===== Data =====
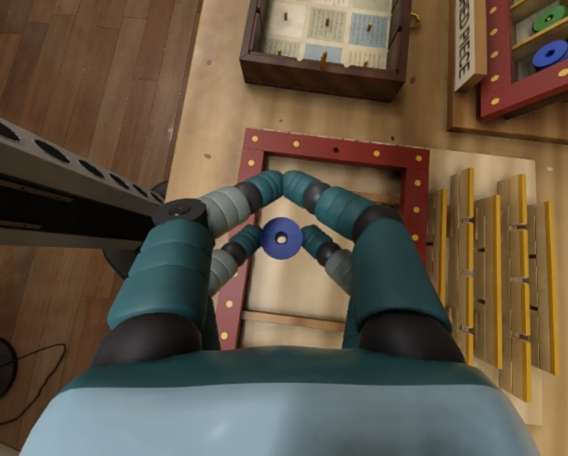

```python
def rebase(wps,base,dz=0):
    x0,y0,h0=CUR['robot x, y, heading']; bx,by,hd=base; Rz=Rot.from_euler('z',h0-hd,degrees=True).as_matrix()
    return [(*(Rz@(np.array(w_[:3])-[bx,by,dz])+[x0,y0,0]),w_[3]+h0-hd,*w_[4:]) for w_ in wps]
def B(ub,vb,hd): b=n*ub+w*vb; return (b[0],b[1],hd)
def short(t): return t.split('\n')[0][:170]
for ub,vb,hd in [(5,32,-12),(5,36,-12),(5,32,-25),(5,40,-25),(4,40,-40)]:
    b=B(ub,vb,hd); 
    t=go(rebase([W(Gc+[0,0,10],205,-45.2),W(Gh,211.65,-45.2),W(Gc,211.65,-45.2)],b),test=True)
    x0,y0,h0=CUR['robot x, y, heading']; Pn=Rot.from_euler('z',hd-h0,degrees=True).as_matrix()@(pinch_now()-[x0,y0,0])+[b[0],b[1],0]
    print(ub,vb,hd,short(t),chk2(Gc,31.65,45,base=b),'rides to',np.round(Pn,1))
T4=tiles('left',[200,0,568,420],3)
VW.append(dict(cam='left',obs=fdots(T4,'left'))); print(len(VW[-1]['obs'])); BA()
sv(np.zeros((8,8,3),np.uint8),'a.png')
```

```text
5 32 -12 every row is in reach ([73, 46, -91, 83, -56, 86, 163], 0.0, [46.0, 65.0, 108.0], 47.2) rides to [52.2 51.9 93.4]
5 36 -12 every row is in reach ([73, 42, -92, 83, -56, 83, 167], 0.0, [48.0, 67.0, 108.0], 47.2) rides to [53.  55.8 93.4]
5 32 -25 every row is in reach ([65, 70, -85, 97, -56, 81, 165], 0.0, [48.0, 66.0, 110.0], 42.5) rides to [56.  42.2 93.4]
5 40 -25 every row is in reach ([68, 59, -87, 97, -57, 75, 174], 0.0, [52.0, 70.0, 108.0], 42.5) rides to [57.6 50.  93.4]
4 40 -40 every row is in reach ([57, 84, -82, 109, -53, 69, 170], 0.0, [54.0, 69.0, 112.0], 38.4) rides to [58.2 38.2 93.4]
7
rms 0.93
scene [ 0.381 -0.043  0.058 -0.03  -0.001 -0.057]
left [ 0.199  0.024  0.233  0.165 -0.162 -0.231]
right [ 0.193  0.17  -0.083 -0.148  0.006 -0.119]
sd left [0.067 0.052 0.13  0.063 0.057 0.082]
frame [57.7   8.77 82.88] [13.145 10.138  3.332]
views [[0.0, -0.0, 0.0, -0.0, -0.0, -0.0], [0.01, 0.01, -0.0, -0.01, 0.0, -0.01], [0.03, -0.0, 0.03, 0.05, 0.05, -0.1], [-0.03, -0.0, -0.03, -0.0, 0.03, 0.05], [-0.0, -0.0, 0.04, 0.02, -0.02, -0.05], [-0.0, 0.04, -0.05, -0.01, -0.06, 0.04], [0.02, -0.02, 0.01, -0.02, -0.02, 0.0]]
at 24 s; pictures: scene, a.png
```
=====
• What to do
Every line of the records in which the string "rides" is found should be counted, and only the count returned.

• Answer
6